Пятидесятник отступил и скоро увел своих людей, а князь, сняв шапку, замешался в толпе богомольцев. Все кругом оглядывали его наряд и дивились.
Склонился боярин перед празднично сияющей часовней, где в латаной крашенинной ризе служил крестцовый поп Прокофий; и молился жарко, со слезами, стоя рядом с нищими и потешниками-скоморохами.
Благовещенский собор
Не смолкая, из этой темной толпы неслись к высокому небу торжественные и радостные песнопения. И казалось, там, в бездонной вышине, внимали им ясные звезды и, словно ангелы, смотрели на людей кроткими очами…

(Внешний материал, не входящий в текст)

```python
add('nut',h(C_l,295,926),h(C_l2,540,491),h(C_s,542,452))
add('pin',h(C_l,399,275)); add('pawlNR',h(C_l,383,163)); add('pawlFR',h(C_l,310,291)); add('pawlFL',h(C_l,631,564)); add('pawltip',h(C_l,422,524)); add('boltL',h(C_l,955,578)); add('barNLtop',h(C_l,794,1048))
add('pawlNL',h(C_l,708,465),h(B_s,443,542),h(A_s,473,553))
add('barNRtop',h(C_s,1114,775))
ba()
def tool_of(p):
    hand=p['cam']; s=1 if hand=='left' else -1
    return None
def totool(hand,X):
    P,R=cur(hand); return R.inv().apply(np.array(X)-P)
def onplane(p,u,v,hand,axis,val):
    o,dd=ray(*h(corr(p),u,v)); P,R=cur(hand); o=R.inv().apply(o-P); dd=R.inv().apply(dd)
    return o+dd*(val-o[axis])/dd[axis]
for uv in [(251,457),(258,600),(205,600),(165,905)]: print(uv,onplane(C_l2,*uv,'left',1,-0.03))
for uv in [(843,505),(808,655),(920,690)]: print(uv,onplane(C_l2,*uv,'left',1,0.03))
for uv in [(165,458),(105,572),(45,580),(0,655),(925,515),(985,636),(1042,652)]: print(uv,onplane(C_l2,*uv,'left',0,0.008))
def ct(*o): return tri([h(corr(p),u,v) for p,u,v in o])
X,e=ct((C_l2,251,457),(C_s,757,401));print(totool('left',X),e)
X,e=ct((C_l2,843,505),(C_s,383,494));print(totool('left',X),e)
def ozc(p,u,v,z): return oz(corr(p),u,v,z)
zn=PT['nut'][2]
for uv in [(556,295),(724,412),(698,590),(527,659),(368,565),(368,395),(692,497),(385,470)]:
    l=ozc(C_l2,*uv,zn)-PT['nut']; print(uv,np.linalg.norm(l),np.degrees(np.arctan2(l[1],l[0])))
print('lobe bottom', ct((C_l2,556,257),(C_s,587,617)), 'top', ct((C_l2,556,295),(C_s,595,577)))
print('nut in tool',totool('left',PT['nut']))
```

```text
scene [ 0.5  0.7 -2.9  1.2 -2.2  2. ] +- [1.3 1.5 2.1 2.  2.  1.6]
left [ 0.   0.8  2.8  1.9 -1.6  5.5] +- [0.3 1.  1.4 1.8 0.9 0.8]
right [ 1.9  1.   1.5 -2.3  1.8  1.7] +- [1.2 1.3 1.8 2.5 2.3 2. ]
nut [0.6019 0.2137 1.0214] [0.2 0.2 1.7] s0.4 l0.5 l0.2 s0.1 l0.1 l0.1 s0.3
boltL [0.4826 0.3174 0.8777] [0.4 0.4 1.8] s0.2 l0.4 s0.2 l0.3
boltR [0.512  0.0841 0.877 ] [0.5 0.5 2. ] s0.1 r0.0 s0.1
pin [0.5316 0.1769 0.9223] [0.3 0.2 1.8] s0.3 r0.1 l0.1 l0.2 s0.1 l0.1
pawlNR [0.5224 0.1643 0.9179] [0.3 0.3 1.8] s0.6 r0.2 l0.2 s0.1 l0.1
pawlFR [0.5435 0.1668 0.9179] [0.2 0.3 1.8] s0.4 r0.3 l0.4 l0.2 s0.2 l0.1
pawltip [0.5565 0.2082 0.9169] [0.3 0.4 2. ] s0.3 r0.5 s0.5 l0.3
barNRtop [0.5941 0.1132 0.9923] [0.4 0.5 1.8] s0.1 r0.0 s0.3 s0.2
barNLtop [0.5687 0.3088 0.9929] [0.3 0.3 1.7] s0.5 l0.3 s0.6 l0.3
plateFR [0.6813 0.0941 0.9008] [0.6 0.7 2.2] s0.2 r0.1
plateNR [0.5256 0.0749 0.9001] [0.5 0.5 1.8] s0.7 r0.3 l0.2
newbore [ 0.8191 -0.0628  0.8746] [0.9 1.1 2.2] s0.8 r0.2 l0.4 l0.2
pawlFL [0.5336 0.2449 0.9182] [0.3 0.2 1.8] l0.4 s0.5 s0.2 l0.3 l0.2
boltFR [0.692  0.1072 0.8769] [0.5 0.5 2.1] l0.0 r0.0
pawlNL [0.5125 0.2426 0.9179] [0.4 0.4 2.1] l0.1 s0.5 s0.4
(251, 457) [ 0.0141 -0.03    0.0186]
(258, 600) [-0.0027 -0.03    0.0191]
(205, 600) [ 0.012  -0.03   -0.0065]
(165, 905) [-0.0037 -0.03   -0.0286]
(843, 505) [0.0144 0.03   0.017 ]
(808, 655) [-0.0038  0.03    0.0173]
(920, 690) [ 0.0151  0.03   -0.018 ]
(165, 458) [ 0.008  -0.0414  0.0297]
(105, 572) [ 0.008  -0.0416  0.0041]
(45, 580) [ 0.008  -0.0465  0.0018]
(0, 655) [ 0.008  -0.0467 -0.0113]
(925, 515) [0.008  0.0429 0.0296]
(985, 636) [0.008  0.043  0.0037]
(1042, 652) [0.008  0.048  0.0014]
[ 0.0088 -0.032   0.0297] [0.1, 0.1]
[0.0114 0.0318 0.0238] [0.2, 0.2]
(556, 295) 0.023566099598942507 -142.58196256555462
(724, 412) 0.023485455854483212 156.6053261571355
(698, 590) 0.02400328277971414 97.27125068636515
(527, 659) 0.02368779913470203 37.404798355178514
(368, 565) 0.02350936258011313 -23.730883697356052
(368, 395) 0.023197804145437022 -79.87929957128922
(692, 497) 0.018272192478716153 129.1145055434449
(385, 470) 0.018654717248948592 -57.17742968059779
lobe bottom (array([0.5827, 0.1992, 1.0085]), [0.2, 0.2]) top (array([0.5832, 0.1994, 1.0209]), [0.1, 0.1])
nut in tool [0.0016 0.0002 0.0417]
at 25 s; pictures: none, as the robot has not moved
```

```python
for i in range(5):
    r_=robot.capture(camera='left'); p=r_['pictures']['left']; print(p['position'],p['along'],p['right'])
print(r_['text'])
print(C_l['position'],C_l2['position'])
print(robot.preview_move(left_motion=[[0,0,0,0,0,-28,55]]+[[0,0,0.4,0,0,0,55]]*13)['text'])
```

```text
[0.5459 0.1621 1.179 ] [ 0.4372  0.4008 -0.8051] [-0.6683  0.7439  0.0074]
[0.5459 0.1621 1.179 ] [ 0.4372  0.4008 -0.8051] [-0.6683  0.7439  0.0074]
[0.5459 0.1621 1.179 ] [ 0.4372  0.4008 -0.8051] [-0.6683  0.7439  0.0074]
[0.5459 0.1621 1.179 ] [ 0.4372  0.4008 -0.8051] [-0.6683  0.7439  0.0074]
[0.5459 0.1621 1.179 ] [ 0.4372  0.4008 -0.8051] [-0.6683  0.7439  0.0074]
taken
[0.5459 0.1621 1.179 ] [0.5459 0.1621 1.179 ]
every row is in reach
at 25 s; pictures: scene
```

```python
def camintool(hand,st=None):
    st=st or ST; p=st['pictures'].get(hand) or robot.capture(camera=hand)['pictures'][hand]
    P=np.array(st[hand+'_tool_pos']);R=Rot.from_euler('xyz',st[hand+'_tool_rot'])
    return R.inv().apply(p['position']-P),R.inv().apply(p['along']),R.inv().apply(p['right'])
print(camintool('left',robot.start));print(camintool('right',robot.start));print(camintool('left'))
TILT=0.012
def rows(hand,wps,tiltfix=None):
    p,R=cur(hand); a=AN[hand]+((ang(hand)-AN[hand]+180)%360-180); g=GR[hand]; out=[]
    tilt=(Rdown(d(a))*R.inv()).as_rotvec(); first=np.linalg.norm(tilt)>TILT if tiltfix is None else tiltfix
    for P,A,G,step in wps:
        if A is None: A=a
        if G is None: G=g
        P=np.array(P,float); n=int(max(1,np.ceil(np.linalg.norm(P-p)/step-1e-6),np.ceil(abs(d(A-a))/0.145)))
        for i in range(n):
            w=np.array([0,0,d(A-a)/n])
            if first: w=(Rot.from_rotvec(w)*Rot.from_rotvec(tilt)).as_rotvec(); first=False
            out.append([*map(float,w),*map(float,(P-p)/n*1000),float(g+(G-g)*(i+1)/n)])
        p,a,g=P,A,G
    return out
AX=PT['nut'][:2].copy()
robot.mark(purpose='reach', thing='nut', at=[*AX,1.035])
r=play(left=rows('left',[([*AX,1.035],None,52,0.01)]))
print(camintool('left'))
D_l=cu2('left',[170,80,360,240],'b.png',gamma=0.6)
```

Так простоял князь всю утреню на морозе перед часовней. Когда в конце службы раздалась песнь великого славословия: «Слава в вышних Богу, и на земли мир», – он опустился коленями прямо на утоптанный снег.
Возвращаясь во дворец, Мстиславский у соборов настиг милостивый ход государя. Бесстрашно подошел он к царю и упал на колени.
– Положи гнев свой на ослушного холопа, великий государь, – сказал он, касаясь челом земли.
Темное облако на мгновение затуманило взор царя, а шедший рядом Матвей Годунов стал радостен и светел.
– Скажи, в какой вине винишься ты, князь Федор? – кротко спросил Михаил Федорович, приподнимая за плечо Мстиславского с земли.
– Твоей воле, великий государь, ослушен. Как ты указал, не взял скоморохов. А застал я их, государь, на молитве заутренней у часовни и с ними славил рождавшегося Бога.
Облако сбежало с очей царя, и взор его снова засиял радостью и светом.
– Воистину в том нет твоей вины, – сказал он князю. – Благо и тем потешникам, что горазды не в одних забавах, а умеют славить истинного Бога. Ужо я умолю за них владыку-патриарха…
Могучий звук колокола с Ивановской колокольни прервал слова государя. Начался благовест к обедне. Михаил Федорович, опершись на руку Мстиславского, пошел во дворец. Матвей Годунов следовал сзади, и лик боярина был темен.
Несмотря на ранний час, улицы Москвы уже пробудились. Открывались лавки, раскладывались товары на ларях. Громоздкие экипажи бояр и других знатных людей направлялись на поклон государю. Доехав до дворцовой ограды, несмотря на возраст и высокое положение, все пешком идут через двор – уважение к царскому дому не дозволяло подъезжать к крыльцу.